Recently we presented papers at a Catholic school conference in Washington, both of which confirm that Bier's findings hold true on a national level. We documented increases in tuition charges and demonstrated their impact on the socioeconomic makeup of the Catholic school population. Together we showed that Catholic schools are serving an increasingly wealthy student population because only relatively affluent parents can pay the bills.
That Catholic school tuition increased between 1980 and 1993 should come as no surprise; the price of a pound of hamburger or a 747 airplane grew as well. Tuition in Catholic schools, however, has been rising at between two and three times the rate of inflation. Such increases put parents in a difficult spot as funds have to be taken from other family goals to make ends meet.
A look at the checkbook of an average Catholic family in 1980 with two children in a parish elementary school and one student in a secondary program reveals the increasing burden tuition charges place on household resources. In 1980 the average Catholic household made $21,265. Tuition charges for parish elementary schools that year averaged $490, while Catholic high schools normally charged $980. Our average family needed to spend $1,470, or 6.9 percent of their income, to send three children to Catholic schools for one year.
Now move the clock ahead 13 years and look again at the checkbook of a three-child family. Income doubled to an average of $41,429 in 1993. Tuition for two students in a parish elementary school now costs $1,591. Secondary school tuition averaged $3,220. That means the average 1993 family had to allocate $4,811, or 11.6 percent of their income, to send three children to Catholic schools. The fiscal burden -- defined as the proportion of income spent on Catholic schools -- increased by 60 percent over a 13-year period.
Since the price of Catholic secondary education increased by over 200 percent between 1980 and 1993, enrollment in these programs, based simply on the law of supply and demand, should have plummeted. While enrollment did drop, the percentage decrease did not parallel price increases. In recent years, Catholic secondary enrollment has been stabilized, in part, because the secondary school population in the United States has increased by 1.44 million. If Catholics constitute 21 percent of this group, as most estimates suggest, then the Catholic secondary population grew by 302,610.
Population growth is not the only reason, however, why Catholic high schools haven't lost enrollment as their prices have climbed. Their customer base has also shifted. Based on data from the National Center for Education Statistics, it is clear that Catholic schools have become significantly and dramatically more selective and less diverse in terms of socioeconomic status. The percentage of lowest quartile students has been cut in half, while the number of highest quartile students has doubled. Our schools, in other words, are serving a progressively more elite student population. The poor and working class are being squeezed out by rising cost.

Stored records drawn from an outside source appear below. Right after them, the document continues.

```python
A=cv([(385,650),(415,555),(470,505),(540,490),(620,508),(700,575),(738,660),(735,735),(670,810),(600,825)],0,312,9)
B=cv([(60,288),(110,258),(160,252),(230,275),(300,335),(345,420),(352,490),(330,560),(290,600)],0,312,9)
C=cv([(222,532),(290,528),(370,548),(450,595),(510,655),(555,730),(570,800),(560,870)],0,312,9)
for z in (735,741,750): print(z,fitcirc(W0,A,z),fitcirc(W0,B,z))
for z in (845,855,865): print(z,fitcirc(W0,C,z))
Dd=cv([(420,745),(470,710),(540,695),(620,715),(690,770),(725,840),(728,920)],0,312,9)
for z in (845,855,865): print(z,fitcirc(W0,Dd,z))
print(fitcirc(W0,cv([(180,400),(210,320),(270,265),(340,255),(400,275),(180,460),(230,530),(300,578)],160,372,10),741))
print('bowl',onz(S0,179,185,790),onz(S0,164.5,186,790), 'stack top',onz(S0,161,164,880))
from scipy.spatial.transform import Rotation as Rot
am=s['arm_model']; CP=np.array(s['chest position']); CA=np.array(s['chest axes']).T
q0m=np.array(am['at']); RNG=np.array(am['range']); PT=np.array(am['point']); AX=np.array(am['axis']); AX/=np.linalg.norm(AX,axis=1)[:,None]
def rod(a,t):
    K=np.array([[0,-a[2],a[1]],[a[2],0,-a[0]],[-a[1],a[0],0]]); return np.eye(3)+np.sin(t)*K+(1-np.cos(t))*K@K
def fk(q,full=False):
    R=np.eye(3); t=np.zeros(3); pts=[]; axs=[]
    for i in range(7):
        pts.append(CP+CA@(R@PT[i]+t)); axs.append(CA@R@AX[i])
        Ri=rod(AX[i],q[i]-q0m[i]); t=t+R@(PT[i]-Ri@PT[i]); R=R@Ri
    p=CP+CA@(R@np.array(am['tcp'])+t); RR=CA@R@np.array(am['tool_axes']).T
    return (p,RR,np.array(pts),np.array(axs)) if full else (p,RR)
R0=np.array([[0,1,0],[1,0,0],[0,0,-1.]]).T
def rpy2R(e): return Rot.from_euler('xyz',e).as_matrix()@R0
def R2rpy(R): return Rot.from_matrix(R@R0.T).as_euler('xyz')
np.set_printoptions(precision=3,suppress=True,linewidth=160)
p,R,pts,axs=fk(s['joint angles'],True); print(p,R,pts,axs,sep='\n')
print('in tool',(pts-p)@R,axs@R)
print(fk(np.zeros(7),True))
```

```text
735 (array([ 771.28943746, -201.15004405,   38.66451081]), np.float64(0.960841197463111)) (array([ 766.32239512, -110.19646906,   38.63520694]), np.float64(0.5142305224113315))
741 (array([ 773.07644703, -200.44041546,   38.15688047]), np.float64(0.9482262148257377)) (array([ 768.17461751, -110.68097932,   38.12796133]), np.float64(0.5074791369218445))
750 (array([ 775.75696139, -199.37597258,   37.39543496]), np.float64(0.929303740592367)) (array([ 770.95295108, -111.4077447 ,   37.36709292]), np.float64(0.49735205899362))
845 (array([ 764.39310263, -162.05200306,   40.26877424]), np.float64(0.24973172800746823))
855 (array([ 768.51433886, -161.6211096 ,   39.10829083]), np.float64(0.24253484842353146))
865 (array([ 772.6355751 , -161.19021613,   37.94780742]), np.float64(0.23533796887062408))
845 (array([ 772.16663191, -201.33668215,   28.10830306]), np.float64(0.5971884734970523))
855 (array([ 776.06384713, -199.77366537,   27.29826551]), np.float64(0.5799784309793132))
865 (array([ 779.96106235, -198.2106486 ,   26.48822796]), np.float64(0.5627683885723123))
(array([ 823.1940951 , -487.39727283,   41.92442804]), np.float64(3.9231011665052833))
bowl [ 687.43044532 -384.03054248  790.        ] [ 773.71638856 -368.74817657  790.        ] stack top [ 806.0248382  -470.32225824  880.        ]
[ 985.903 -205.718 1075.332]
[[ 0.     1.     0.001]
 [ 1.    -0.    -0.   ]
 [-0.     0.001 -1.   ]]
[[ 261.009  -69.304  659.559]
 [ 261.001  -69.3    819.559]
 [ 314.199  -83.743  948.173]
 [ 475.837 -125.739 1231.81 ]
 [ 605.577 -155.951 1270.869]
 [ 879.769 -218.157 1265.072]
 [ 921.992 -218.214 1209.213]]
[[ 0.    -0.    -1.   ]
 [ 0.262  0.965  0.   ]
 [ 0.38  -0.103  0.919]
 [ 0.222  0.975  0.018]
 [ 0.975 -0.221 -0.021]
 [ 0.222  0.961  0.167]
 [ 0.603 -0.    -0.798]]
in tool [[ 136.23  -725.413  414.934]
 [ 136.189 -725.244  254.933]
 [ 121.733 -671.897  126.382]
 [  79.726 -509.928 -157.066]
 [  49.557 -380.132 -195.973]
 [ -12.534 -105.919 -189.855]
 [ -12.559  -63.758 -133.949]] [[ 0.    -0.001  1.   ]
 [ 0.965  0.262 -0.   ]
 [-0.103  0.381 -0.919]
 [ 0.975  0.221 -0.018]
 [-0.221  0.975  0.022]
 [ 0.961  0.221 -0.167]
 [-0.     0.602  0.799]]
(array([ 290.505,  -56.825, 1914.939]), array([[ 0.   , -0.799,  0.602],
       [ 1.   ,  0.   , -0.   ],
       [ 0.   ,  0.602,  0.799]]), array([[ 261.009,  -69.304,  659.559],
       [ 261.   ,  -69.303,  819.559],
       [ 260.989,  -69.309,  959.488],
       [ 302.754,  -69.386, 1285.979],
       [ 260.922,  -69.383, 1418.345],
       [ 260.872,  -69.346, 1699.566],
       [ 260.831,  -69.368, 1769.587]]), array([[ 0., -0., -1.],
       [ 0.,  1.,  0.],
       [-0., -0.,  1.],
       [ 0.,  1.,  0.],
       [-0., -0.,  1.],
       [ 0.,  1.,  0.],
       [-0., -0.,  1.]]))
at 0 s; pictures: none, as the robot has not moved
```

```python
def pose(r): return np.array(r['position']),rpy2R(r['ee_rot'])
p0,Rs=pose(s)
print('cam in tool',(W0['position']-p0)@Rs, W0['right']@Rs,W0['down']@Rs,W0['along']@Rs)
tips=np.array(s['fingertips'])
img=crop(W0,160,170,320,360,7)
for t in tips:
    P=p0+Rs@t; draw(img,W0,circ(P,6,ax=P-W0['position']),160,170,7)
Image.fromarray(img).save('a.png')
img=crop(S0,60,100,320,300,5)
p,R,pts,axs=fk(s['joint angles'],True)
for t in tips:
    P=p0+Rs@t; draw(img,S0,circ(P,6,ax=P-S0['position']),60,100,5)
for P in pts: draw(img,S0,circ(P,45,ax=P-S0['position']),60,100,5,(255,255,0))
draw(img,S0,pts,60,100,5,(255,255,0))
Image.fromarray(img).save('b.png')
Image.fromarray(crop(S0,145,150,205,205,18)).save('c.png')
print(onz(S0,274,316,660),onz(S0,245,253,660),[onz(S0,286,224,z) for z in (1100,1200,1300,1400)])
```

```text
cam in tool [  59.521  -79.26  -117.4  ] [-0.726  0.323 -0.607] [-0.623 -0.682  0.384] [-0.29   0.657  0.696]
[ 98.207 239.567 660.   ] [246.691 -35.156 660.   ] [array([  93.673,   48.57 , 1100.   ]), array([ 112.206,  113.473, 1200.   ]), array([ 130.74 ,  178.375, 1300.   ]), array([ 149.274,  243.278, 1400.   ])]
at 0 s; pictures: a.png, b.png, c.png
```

That Catholic secondary schools attract students who can afford higher tuition should come as no surprise. Principals need to pay salaries and other bills, and tuition provides the only significant source of income. The present economic model functions about as well as can be expected. It follows that we can only modify the drift toward affluent households if we find new sources of revenue. Two strategies come to mind: Catholic educators must seriously pursue state and federal dollars, and principals and parents' boards must look seriously at raising income from the Catholic community itself.